Little by little, the rooms beside the corridor went from a state of complete abandonment to a surprising state of organization. Inside of them lived dozens of families that somehow managed to occupy this empty structure, and it suddenly occurred to me that Theo knew exactly what he was doing. Minute by minute, the film was showing more and more squatters of the tower who managed to create domestic spaces by appropriating the other destroyed spaces from this impersonal building.
Theo could not reach the end of the corridor before I heard a strong clamor coming from his left. By that time, it was not Theo who was in Ulan Bator filming this movie anymore, but me, hypnotized as I was by what I was seeing on the screen. The camera penetrated within a room that seemed more destroyed than in construction. On the other side of a pierced brick wall was the origin of this clamor and a continuous sum of voices talking one to another was occupying the space Theo was now entering. An important crowd was here gathered around a very large and deep stair shaft that seemed to respond via its echo to the collective conversation. Many people were sitting on the edges of the void, on this floor and on others as much as the camera was showing.

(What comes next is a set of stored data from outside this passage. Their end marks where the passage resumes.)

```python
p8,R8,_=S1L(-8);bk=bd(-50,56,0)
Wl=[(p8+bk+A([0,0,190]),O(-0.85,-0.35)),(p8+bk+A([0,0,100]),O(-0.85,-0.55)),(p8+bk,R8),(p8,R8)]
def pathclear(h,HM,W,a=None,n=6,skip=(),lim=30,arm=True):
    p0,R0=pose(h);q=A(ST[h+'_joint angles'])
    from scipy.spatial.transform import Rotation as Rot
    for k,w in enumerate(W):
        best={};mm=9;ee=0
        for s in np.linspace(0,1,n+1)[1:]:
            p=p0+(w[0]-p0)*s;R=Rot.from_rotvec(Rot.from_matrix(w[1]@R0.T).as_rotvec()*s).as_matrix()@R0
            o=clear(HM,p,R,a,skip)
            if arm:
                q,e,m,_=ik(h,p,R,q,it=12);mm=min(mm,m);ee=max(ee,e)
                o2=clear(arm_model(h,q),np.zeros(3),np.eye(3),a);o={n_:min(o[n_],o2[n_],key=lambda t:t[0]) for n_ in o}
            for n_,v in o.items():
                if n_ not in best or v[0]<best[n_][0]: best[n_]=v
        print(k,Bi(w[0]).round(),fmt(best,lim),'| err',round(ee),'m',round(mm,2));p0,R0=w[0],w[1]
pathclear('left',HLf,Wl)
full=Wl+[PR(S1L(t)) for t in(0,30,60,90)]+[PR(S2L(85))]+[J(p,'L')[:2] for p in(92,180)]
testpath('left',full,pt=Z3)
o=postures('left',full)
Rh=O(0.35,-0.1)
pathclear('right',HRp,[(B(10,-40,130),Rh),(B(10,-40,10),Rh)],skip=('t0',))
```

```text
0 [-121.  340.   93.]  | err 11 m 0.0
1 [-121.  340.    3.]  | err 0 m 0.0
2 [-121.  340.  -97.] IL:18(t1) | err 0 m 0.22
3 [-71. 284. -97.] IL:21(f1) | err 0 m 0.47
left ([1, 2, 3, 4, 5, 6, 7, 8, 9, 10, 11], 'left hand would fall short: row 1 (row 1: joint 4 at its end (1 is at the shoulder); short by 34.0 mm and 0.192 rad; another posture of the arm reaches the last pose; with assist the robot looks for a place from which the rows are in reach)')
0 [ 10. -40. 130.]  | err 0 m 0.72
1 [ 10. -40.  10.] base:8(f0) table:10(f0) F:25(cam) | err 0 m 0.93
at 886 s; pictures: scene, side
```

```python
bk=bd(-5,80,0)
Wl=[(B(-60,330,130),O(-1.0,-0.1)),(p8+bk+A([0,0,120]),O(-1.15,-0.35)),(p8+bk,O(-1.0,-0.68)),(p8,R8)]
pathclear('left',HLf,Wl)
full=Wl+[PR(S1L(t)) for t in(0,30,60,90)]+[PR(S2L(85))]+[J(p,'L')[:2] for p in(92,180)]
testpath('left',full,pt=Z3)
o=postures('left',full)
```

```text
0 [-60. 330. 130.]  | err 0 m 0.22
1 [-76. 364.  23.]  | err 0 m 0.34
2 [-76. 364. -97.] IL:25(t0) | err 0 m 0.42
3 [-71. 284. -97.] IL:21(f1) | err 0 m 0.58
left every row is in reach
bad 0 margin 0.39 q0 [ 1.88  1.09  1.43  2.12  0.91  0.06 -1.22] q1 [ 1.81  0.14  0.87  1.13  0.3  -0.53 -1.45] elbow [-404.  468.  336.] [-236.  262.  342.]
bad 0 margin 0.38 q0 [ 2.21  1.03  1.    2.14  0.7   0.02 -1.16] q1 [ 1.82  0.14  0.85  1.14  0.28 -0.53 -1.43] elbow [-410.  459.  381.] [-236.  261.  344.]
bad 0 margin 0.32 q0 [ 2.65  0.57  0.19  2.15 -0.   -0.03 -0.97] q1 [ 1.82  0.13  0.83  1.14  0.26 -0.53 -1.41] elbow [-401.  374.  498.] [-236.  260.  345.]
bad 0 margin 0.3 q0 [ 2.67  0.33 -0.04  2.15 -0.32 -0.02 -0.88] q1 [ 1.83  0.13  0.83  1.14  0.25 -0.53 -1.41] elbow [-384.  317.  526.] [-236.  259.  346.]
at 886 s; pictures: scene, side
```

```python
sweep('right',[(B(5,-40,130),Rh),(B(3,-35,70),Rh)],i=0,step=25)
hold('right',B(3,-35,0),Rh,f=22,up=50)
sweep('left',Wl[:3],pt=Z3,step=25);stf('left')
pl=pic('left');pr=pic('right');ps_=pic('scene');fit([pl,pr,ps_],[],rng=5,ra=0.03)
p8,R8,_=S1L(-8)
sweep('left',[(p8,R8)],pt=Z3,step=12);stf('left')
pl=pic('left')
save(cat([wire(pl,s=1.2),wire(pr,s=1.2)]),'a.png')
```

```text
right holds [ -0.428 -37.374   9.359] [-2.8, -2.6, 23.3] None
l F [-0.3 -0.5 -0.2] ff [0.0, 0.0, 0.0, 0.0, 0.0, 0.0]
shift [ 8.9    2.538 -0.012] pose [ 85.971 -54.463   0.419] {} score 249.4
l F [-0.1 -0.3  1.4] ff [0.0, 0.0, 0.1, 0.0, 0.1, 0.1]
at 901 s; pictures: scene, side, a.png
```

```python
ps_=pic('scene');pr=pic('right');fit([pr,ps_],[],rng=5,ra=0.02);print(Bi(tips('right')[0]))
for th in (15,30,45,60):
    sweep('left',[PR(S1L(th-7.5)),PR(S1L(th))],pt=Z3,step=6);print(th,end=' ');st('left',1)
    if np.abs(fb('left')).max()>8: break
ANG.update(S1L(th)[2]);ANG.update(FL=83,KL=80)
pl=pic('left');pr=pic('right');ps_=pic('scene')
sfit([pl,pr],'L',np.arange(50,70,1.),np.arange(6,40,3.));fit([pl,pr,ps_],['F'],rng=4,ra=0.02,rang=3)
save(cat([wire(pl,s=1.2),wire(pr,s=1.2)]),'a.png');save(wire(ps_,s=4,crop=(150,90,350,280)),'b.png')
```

The core of the discussion seemed nowhere and everywhere at the same time and, although I cannot understand a word of Mongolian, it seemed clear that the subject of the discussion was important and serious yet enthusiastic.
Although Theo was remaining still, the camera was slowly unfolding the totality of this space, insisting on the sunlight coming down almost vertically within the void and keeping the conversation of the tower inhabitants as a background sound, almost like an incantation. I was not sure of what I was assisting to from the other side of the screen and about two decades later, but it looked like this Babylonian tower in construction had been occupied by a self-managed micro-society that did not need to get back down to the ground in order to live. This hypothesis was adding to my surprise and my incredulity about the fact that I never heard about such a gigantic building and the fascinating society living in it.
In order to give an ultimate hit to this feeling, the film suddenly stopped and finished on a long shot of Ulan Bator almost identical to the first one, yet this time without any trace of the tower. Nothing on the screen was really allowing to register those two shots in a logical chronology and I was confused in the various hypotheses that could explain this last part of the film. Has the Tower of Joy been destroyed between those two shots, was this whole film a pure fictitious construction orchestrated by Theo, was it a temporary hallucination miraculously inscribable on the film material? At the time I am writing this text, I still ignore the answer to these questions.